Clematis also known as Old man’s beard, Traveler’s joy and Virgin’s bower is one of the most popular garden plants as it is most versatile and can be grown on walls, pergolas, frames, in containers, or left to scramble through trees and shrubs. They are grown for their huge range of flower shapes and colors and sometimes evergreen foliage. Generally Clematis is divided into three main groups and knowing them will help determine their cultivation requirements.
The first group consists of early flowering Clematis that blooms in the winter or spring. Most evergreen Clematis belong to this group and require little or no pruning. They prefer a sunny and sheltered position in the garden. Examples of Clematis in this group are Clematis armandii, Clematis montana and Clematis napaulensis.
The second group consists of deciduous Clematis that flowers in late spring or early summer. They can also flower in mid to late summer at the tips of the current season’s growth with flowers generally larger and showier than the flowers in the first group. Example is Clematis Crystal Fountain.
Image Source: http://en.wikipedia.org/wiki/Clematis
The third group consists of a group of late flowering Clematis including herbaceous Clematis New Love. This group consists mainly of deciduous and flower on the current season’s growth, they are well known for their large, showy flowers including Clematis x aromatica and Clematis redheriana.
In general Clematis need fertile, moisture-retentive but well-drained soil. The herbaceous species prefer full sun, but most climbers and shrub species will thrive in full sun or partial shade with the base of the plant in shade. This can be achieved by under planting with shrubs or mulching around the base of your clematis with pebbles or slate chips. It’s a good idea to incorporate some well-rotted manure or compost into the soil before planting to aid fertility and improve drainage.

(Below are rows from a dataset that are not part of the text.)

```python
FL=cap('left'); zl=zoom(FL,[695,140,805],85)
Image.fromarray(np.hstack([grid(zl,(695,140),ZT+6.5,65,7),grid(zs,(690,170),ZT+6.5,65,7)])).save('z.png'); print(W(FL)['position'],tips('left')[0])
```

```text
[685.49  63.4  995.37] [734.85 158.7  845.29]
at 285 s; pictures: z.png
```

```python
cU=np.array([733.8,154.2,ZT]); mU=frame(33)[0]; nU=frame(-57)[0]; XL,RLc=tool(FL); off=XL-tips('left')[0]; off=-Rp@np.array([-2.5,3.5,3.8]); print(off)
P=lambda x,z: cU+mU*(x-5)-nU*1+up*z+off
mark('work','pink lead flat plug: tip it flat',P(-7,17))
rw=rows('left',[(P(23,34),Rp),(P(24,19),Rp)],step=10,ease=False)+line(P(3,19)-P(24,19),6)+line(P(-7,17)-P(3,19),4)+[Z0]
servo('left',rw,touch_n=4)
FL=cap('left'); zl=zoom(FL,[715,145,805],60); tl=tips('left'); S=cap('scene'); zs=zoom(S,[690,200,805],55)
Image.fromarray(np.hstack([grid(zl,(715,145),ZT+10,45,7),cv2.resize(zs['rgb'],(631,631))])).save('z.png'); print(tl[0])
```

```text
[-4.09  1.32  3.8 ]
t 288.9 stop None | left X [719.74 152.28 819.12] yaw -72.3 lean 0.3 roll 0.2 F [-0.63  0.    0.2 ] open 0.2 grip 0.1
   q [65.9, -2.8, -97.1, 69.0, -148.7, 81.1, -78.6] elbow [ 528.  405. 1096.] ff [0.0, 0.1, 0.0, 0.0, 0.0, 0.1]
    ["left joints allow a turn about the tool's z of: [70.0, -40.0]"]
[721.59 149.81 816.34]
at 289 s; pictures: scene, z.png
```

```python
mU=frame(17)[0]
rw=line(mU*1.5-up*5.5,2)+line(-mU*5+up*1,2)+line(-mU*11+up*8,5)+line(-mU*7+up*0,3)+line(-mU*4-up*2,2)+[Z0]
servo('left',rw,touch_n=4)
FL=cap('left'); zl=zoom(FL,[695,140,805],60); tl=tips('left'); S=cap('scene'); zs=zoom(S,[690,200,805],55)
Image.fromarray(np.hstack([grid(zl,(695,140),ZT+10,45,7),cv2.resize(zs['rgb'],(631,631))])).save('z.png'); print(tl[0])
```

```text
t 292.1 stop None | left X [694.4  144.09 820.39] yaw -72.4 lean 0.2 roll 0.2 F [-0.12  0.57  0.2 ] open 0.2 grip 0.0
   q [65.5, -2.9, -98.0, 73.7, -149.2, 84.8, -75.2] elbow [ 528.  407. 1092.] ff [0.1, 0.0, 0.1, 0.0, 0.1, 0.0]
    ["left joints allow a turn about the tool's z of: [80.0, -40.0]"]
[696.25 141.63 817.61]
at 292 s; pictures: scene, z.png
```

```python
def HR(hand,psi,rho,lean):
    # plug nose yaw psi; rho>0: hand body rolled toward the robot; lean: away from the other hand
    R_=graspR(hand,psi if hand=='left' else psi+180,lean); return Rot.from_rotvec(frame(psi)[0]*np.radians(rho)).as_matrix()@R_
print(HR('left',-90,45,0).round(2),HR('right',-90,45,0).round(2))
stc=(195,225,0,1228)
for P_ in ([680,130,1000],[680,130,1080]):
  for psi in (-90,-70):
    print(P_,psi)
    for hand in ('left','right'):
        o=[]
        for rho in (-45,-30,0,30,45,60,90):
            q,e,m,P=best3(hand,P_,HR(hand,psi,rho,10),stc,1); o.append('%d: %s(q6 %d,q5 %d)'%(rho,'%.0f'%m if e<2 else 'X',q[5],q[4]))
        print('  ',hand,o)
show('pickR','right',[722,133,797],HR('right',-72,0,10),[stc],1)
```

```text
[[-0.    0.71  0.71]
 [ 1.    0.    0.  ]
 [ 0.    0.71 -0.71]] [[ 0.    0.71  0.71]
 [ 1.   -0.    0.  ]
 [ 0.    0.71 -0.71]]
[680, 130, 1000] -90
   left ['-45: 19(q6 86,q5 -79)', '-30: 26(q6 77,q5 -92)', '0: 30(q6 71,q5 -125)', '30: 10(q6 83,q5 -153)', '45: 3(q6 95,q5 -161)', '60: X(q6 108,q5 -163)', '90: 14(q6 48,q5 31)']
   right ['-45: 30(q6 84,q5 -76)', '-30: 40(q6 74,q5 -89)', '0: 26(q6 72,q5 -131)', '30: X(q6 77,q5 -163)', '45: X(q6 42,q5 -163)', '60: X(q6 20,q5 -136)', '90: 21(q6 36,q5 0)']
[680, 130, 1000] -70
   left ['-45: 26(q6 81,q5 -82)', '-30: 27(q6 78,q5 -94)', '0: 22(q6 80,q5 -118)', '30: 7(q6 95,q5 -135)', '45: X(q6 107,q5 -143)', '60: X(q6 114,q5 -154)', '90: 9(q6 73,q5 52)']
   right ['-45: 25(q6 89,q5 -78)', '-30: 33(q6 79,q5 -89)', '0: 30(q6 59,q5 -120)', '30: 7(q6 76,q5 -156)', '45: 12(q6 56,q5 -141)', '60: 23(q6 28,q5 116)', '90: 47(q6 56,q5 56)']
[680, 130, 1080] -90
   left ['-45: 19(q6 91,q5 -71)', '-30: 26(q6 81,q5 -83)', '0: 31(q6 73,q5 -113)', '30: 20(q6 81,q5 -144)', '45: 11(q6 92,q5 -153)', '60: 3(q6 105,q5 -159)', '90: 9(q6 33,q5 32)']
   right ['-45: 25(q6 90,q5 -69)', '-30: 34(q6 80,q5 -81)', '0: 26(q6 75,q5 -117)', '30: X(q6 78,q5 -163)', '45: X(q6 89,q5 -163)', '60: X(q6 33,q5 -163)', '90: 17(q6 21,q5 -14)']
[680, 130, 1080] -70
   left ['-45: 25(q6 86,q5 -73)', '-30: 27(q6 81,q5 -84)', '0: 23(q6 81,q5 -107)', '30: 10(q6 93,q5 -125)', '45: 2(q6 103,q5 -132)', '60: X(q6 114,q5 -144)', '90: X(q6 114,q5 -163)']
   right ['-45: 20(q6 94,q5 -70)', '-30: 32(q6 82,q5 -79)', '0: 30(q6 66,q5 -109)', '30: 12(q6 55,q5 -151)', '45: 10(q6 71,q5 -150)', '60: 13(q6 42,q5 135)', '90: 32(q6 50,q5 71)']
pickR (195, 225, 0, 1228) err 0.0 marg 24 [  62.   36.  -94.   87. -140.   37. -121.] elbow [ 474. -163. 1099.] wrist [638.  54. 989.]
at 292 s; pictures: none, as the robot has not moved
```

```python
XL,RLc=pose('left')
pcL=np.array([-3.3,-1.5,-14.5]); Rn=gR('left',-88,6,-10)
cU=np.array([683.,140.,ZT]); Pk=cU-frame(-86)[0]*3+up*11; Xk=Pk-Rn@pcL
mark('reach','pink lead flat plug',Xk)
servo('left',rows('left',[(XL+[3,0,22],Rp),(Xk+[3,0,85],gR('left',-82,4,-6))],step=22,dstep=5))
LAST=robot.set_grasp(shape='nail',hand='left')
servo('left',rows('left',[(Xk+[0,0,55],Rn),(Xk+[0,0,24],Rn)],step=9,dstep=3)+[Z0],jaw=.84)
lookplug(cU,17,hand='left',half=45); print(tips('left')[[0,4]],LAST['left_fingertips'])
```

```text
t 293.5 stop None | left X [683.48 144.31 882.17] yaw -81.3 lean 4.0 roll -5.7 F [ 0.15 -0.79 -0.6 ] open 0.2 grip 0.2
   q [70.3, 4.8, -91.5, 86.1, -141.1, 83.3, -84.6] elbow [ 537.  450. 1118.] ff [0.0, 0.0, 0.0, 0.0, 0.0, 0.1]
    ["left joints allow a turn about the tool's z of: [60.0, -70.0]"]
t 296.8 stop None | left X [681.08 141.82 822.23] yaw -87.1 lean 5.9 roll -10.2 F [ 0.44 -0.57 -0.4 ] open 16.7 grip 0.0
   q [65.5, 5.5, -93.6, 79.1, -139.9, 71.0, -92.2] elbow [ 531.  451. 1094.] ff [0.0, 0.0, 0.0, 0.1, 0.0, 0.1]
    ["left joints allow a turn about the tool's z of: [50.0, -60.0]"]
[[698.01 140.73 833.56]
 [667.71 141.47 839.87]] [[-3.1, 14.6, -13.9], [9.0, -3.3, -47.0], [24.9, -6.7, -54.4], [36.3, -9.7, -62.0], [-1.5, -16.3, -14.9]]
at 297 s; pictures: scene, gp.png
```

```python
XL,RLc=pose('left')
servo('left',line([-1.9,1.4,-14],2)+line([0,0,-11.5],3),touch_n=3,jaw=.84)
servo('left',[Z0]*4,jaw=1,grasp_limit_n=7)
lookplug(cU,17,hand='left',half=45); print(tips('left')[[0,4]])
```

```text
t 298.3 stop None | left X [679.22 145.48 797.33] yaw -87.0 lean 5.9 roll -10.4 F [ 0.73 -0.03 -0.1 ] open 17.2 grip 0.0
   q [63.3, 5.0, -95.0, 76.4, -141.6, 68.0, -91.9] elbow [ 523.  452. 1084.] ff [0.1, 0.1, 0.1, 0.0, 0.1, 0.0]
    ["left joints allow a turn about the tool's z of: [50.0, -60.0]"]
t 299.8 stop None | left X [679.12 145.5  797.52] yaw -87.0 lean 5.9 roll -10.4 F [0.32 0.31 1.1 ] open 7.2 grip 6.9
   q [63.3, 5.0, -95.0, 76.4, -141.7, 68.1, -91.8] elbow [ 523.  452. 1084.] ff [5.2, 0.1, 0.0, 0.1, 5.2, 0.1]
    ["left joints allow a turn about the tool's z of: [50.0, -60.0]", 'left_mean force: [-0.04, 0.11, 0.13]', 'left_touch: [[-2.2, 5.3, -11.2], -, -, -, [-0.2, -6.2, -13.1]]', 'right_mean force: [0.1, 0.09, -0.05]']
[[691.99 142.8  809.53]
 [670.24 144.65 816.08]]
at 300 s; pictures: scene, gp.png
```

For those Clematis belonging to group 2 and 3, plant with the tops of their root balls about 5cm (2″) below the soil surface. This encourages basal buds to develop below soil level and will help the plant recover if it suffers from any damage or diseases such as clematis wilt. For Clematis belonging to the first group should be planted with the crown at soil level.
As Clematis are very versatile climbers they can be grown against a wall or fence, over an arch or pergola, through trees and shrubs or in containers on the patio. They also like a fertile, well-drained soil in full sun or partial shade with the base of the plant in shade which can be achieved by under planting with shrubs or mulching around the base of your clematis with pebbles or slate chips. The cultivars under group 2 and 4 should be planted with the tops of their root balls about 5cm below the soil surface. It grows at its best in rich soil with good drainage and prefers a neutral soil so be sure to check the pH level and add lime if needed.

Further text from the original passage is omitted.